Improvement of code quality and reduction of cyclomatic complexity
def complexMethod(a: Int, b: Int, c: Int, d: Int, e: Int, f: Int): Int = {
if (a > b) {
if (b > c) {
if (c > d) {
if (d > e) {
if (e > f) {
return a
} else {
return f
}
} else {
if (d > f) {
return d
} else {
return f
}
}
} else {
if (c > e) {
if (e > f) {
return c
} else {
return f
}
} else {
if (c > f) {
return c
} else {
return f
}
}
}
} else {
if (b > d) {
if (d > e) {
if (e > f) {
return b
} else {
return f
}
} else {
if (b > f) {
return b
} else {
return f
}
}
} else {
if (b > e) {
if (e > f) {
return b
} else {
return f
}
} else {
if (b > f) {
return b
} else {
return f
}
}
}
}
} else {
if (a > c) {
if (c > d) {
if (d > e) {
if (e > f) {
return a
} else {
return f
}
} else {
if (a > f) {
return a
} else {
return f
}
}
} else {
if (a > d) {
if (d > f) {
return a
} else {
return f
}
} else {
if (a > f) {
return a
} else {
return f
}
}
}
} else {
if (a > e) {
if (e > f) {
return a
} else {
return f
}
} else {
if (a > f) {
return a
} else {
return f
}
}
}
}
}
The above Scala code represents a method with high cyclomatic complexity. The method,
complexMethod, takes six integer parameters and returns an integer. The purpose of the method is to find the maximum value among the six input parameters.

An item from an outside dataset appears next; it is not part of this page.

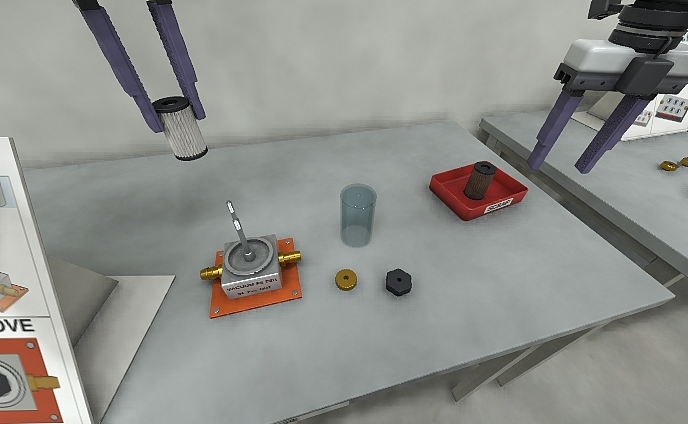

The cyclomatic complexity of a method is calculated based on the number of linearly independent paths through the method's source code. In this case, the cyclomatic complexity is very high due to the numerous nested
if statements. Each
if statement introduces a new path through the code, increasing the complexity.
This high complexity makes the code harder to understand, maintain, and test. It also increases the likelihood of introducing new bugs or security vulnerabilities, as it's challenging to predict the behavior of the code in all possible scenarios.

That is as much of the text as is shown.